Sometimes, you may have the irresistible urge to hide your views, opinions and feelings from others. However, communication is far more complex than simply the words you use. Your inner thoughts and feelings can leak out in so many ways. You may be able to put on a good show, but often, other people can simply smell that something is wrong. As human beings, we are extremely well equipped to detect these subtle clues — albeit much of this is subconscious. The phrase “I smell a rat” springs to mind.
Despite this, attempting a cover-up is often a very attractive option, particularly if you are meeting with formidable characters, or those who you think would be upset by your true thoughts. And yes, sometimes it is prudent to do this, but you need to take care because of the risk of your real attitude being detected. If you say one thing and the other person thinks you may be thinking or feeling something different, one could say that they have caught you being untruthful. That could have a big impact on the extent to which trust survives within your relationship. And, if you want to be more influential, trust is essential — well, if you want enduring influence it is!
Whenever you notice the temptation to cover-up looming, consider…
- Why are you tempted to cover-up? How does this serve your objectives and does it stand up to reason?
- If you really do have to cover-up, how can you manage this in the most authentic way?
- What would happen if you were more open about your true thoughts? Again, are these consequences reasonable?

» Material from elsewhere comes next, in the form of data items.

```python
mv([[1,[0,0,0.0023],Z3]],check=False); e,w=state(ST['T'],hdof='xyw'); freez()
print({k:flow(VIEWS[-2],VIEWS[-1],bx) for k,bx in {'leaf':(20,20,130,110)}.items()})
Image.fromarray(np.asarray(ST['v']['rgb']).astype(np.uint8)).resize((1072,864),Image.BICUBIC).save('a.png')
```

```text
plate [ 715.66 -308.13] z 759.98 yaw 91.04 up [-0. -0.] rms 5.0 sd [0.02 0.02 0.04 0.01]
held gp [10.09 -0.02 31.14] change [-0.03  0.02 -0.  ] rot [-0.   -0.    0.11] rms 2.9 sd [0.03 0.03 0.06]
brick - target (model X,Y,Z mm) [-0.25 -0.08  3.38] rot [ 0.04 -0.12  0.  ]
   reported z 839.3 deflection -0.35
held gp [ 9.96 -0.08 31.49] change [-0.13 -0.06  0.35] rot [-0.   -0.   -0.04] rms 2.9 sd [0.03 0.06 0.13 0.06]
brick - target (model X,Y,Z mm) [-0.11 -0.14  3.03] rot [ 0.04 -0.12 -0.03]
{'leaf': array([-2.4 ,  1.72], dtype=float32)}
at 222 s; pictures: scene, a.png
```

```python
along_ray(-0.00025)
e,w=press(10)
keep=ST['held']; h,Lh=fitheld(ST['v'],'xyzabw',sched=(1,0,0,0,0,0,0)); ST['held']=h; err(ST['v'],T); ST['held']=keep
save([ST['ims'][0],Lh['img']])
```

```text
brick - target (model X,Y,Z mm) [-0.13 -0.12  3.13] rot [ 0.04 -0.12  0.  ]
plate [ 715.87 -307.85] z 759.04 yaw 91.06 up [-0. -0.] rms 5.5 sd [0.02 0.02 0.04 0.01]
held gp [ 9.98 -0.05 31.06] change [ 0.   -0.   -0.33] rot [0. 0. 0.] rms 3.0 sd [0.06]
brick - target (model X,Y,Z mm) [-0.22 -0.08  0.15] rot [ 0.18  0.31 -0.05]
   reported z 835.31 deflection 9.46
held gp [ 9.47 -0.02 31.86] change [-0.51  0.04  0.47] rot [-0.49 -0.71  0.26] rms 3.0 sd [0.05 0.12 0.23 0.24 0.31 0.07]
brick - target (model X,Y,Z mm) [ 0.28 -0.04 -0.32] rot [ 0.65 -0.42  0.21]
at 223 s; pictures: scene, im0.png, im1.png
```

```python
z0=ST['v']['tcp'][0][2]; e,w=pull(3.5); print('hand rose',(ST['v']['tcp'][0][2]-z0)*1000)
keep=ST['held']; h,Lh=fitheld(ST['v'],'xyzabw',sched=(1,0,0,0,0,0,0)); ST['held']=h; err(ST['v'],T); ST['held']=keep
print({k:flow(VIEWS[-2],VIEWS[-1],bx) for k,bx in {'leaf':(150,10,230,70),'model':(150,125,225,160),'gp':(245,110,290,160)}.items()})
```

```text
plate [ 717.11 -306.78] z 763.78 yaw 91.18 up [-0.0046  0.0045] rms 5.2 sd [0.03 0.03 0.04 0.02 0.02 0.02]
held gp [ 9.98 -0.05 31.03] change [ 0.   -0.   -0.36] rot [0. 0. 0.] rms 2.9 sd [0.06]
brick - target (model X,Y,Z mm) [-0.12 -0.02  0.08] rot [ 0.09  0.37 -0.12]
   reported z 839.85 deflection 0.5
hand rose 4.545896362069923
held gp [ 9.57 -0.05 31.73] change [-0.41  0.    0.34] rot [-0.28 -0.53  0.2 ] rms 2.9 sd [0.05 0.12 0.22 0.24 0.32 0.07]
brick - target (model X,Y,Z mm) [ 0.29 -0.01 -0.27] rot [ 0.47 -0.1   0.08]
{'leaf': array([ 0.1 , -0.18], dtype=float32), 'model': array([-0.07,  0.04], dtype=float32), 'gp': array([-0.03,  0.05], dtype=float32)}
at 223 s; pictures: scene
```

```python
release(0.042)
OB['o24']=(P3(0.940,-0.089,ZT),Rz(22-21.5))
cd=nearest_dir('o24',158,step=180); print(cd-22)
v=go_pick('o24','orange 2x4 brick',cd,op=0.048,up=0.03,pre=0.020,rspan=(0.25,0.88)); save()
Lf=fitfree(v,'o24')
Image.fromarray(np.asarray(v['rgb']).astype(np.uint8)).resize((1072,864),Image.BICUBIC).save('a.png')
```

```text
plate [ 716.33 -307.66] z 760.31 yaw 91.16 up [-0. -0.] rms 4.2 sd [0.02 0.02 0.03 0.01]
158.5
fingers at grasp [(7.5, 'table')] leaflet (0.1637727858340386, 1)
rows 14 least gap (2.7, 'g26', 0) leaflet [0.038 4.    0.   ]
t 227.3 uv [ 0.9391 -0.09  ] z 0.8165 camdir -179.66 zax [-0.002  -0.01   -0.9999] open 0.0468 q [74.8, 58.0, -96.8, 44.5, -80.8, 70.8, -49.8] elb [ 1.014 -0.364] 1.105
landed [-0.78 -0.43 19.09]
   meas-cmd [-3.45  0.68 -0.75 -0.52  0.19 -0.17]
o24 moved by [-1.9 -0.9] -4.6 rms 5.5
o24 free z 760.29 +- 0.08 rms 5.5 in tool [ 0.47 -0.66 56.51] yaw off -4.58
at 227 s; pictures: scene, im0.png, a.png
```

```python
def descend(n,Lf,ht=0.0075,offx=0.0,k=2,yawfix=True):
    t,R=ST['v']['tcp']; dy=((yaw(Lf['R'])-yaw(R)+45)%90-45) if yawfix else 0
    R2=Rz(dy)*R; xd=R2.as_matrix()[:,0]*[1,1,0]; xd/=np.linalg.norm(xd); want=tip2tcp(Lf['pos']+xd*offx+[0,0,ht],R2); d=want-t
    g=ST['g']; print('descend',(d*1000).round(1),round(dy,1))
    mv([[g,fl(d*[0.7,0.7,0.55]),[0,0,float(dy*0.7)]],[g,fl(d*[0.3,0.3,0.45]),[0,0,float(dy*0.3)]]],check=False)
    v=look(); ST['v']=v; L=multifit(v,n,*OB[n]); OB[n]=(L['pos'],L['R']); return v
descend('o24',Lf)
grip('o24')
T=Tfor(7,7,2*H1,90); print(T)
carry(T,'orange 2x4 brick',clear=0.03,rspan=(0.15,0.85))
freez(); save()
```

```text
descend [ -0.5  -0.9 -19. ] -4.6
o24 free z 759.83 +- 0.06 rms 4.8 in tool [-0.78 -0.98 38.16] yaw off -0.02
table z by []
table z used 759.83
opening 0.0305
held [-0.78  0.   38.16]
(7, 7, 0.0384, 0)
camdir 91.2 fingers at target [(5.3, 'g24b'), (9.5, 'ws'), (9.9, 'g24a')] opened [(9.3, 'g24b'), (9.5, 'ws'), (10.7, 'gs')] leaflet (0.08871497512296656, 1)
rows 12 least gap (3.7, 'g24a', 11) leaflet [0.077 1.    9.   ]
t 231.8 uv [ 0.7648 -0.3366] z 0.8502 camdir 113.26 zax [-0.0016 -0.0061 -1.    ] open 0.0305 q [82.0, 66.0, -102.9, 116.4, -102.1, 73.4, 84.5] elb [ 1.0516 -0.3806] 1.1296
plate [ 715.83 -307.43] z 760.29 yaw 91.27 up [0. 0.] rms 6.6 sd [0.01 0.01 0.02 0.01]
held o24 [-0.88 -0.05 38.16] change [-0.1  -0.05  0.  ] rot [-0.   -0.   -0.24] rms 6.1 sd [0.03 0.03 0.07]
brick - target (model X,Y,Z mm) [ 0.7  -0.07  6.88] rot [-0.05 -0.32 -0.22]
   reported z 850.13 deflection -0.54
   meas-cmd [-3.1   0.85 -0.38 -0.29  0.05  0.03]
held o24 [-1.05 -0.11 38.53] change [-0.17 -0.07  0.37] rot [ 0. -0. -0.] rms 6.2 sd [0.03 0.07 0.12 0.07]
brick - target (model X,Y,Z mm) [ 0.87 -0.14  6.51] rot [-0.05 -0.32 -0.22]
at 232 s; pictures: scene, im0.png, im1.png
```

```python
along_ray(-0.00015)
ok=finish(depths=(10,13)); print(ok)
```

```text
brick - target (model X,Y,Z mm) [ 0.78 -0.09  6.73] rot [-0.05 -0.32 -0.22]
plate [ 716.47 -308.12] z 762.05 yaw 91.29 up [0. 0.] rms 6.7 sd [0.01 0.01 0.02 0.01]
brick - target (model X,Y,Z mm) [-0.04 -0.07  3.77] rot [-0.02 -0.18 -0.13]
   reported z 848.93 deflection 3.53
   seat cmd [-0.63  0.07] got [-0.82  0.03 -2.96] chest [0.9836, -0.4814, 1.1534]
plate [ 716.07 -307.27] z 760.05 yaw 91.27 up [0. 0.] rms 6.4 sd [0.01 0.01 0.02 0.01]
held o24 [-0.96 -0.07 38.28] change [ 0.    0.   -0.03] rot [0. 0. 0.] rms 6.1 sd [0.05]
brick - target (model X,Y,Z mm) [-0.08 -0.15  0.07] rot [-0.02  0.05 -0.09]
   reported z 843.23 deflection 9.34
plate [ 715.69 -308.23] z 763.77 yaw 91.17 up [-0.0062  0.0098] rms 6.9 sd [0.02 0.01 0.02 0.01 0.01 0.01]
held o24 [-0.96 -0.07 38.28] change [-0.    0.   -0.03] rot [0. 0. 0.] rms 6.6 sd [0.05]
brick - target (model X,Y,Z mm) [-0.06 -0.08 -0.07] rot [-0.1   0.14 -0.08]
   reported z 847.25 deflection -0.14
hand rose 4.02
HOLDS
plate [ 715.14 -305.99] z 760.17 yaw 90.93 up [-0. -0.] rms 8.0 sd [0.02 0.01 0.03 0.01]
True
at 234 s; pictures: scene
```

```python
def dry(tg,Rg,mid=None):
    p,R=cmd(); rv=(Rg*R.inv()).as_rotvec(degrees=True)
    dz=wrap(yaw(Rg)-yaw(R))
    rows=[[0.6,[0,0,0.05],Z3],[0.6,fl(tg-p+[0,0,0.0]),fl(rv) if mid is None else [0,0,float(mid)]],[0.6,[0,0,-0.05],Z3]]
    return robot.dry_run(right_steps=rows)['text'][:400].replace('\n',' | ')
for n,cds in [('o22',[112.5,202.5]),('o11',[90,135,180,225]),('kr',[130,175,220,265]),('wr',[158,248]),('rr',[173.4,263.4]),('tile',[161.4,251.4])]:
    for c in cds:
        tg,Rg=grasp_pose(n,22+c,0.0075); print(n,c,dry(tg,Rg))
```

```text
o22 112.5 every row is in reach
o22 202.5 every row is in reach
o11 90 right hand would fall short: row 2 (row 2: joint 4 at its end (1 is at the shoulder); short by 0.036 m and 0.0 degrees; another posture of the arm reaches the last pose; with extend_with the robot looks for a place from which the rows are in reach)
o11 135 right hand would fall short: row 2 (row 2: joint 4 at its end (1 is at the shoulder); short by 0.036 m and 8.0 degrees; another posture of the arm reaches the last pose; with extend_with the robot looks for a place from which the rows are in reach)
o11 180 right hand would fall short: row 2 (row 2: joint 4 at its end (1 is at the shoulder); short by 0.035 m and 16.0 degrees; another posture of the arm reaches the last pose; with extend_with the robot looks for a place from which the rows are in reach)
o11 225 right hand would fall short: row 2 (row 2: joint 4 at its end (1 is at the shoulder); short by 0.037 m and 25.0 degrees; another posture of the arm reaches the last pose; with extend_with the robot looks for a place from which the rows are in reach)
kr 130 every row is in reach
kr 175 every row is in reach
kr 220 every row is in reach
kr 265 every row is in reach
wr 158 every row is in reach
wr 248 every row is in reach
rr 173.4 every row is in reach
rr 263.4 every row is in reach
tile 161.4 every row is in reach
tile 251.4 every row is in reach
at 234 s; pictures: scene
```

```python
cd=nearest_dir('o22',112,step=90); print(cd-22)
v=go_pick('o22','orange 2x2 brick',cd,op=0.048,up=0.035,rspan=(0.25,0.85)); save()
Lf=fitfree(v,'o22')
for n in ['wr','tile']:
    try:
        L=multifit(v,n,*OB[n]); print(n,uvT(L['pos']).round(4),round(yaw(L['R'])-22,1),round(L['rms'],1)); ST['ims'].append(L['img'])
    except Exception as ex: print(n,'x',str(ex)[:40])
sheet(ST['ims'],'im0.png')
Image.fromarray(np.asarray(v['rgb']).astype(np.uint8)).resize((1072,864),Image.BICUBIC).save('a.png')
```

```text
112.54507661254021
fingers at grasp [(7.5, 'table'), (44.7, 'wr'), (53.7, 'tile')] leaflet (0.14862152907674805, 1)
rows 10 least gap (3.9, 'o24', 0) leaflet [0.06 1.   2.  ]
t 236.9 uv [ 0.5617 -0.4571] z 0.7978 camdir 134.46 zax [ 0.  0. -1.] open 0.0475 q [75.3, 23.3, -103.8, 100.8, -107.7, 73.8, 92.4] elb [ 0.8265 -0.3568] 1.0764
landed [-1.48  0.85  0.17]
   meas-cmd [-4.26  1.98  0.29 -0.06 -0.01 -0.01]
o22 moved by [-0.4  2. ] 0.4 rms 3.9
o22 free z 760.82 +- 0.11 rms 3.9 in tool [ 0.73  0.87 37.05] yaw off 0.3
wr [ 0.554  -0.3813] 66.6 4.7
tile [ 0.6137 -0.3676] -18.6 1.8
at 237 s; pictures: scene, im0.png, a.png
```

- If you were on the other side, what would you want to happen? Everyone seems to want to hear the truth even if it is painful, yet readily dodge being truthful when it risks upsetting others.
- What other options do you have apart from hiding your real thoughts? There is a world of difference between being respectfully honest and brutally frank!
- If you get caught out, what could the consequences be, short and long term? How would the relationship suffer? Okay, let’s be honest, does this really matter to you?
- Is dishonesty consistent with your own self-image and personal brand? Could this be a personal betrayal of your core values?
Maybe the last point is overloading it a little, but the main idea here is that there are consequences to the things we do, and if you want to build long-term, high-trust relationships, you will need to keep these things in mind to maximise your progress. It is surprising just how powerful it can be, giving people the bad news in a delicate and respectful way. The enhanced transparency and care can really accelerate the bond between you and also build loyalty — you might be surprised about the amount of truth people can take and, also, the benefit you will get from cultivating a more transparent approach. Is it time to clean up your act?